De son vrai Simon Lutumba Ndomanueno, est mort le 30 mars 2019 à Paris, à l’âge de 81 ans.
Celui qu’on surnommait le poète avait commencé sa carrière musicale en 1958, il travaillait avant à la firme SEDEC ( Société d’entreprise commerciale du Congo Belge). Il débute à Micra Jazz, en 1959, il intègre avec Jean Kwamy Munsi, Congo Jazz de Gérard Madiata, au sein de cet orchestre, il s’affirme doucement et compose “Simarocca”, sa première œuvre aux éditions Esengo avant d’en produire deux autres à savoir «Muana etike» et «Lisolo ya ndaku» avant d’intégrer l’OK Jazz en 1961, toujours avec Jean Kwamy Munsi, quand Gerard Madiata va en Europe. Et il va y rester jusqu’à la mort de Luambo Makiadi Franco.
Il construit vraiment sa vie professionnelle dans l’OK Jazz , il épouse sa femme Hélène Kelani en 1972, le docteur Niko Kasanda sera son parrain de mariage. Éternel numéro 2, il sera vice-président de l’OK Jazz.
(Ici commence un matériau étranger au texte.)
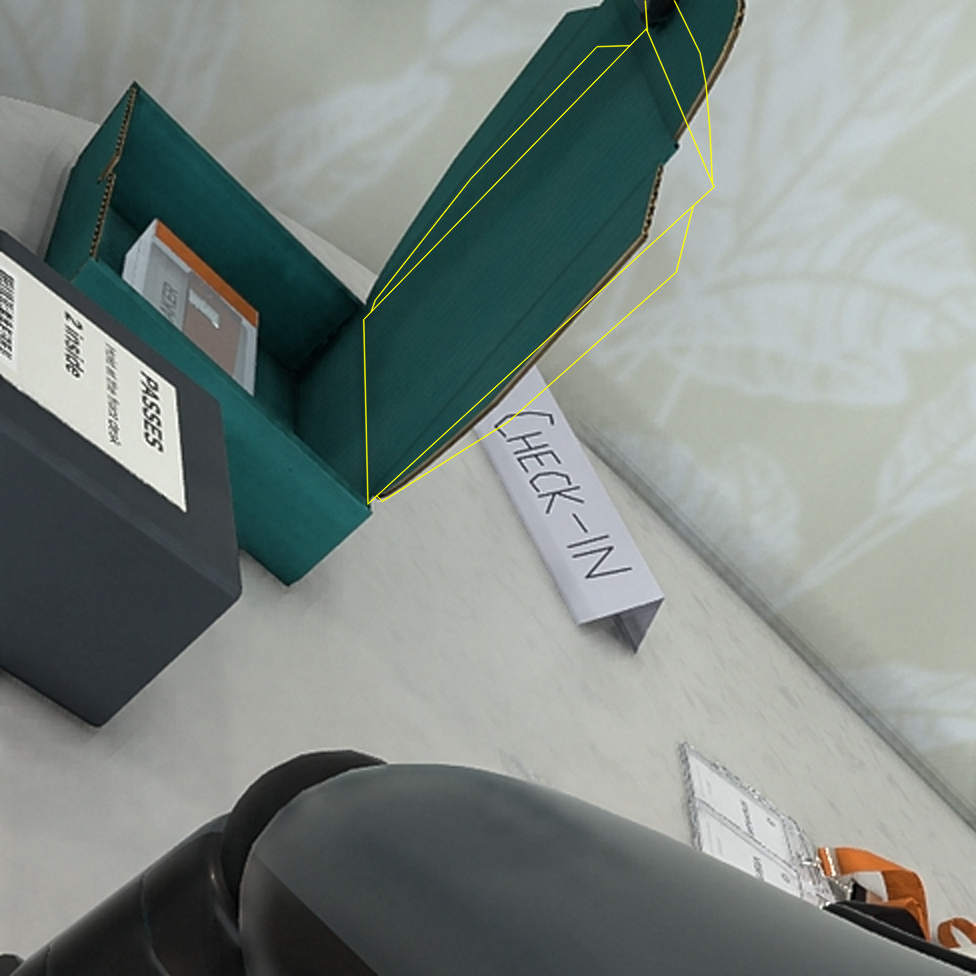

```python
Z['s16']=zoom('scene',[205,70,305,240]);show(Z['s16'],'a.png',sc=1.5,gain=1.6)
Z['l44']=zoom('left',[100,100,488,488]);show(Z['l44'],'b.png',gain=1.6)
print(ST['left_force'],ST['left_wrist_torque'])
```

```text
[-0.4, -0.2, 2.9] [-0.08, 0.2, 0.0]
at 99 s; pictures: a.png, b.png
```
Pendant de nombreuses années, Simaro a été vice-président du groupe et dirigé le groupe seul pendant des longues absences de Franco en Europe dans les années 1980. Il se singularisera en apportant sa touche personnelle et des chansons poétiques, il n’avait pas une belle voix ; ce que lui-même avait déclaré lors d’une émission à la télévision comparant sa propre voix à celle d’un crapaud. Lutumba Ndomanueno a été un monstre sacré de la musique, virtuose de la guitare , il fut l’un des meilleurs compositeurs du Congo, après Tabu Ley. On lui doit plusieurs chansons d’anthologie , des classiques , de véritables chefs-d’œuvre dans l’histoire de la rumba congolaise.
On peut citer pêle-mêle : Maya, Verre cassé , Fifi Nazali Innocent , Ebale ya Zaïre, Testament Bowule, Kadima, Faute ya commerçant, Eau bénite , Cœur artificiel, etc…
« Mokolo na kokoma mobange Masivi, nayebi nakotambola na nzete na bala-bala… » chantait Lutumba dans « mabele » interprété par Sam Mangwana « Mabele » un véritable succès ce qui lui a valu le surnom de poète Simaro Masiya (le messie) ou dans Ebale ya Zaïre « Masuwa ekonana loseba ebeti,Masuwa ekonana bolingo pe enani,Masuwa ebungi e na kati ya londende, Bolingo pe ebungi e na kati ya londende Ngai na libongo naleli yo Mbole », une chanson dédiée à son amie Jeanine Mbole « Zuani », sa source d’inspiration.
« Kombo y’a Mbole matoyi emesana dit zuani oh » « Chérie okendaka malamu mbole oooeeee nazali se kozela mokolo masuwa ekozonga ». En composant cette chanson, Simaro exprimait un chagrin d’amour, une blessure, un général très puissant à l’époque-la rumeur parle du général Bumba-, courtisait sa dulcinée et l’aurait emenée loin de la capitale en bateau. Impuissant et sans ressources financières, le poète utilisa sa seule arme pour reconquérir son amour : la poésie, la chanson. Dans « Mabele », l’artiste immortalisa de nouveau Jeanne Mbole, une chanson empreinte d’un profond questionnement sur la mort : « Basusu na bisengo, basusu na mawa wapi Mbole ».
Après la mort de Franco Luambo Makiadi en 1989, hérite l’Ok jazz. Il rencontre la famille de Luambo Makiadi et accepte de partager les revenus de 70% à 30% avec la famille. Simaro s’occuperait des musiciens et la famille des avocats, des maisons de disques et des autres intervenants techniques. Suite à un désaccord avec la famille Luambo, Lutumba Simaro, en compagnie de Josky Kiambukuta, Ndombe Opetun, Gerry Kialungana, créent au début de l’année 1994 l’orchestre dénommé Bana Ok. Une année avant son décès ,le poète Lutumba met fin à sa carrière musicale et choisi l’artiste Manda Chante comme son successeur pour diriger l’orchestre Bana Ok. Cette décision impopulaire suscitera la colère des musiciens de Bana OK. Malade , il meurt le 30 mars 2019, à Paris , à l’âge de 81 ans.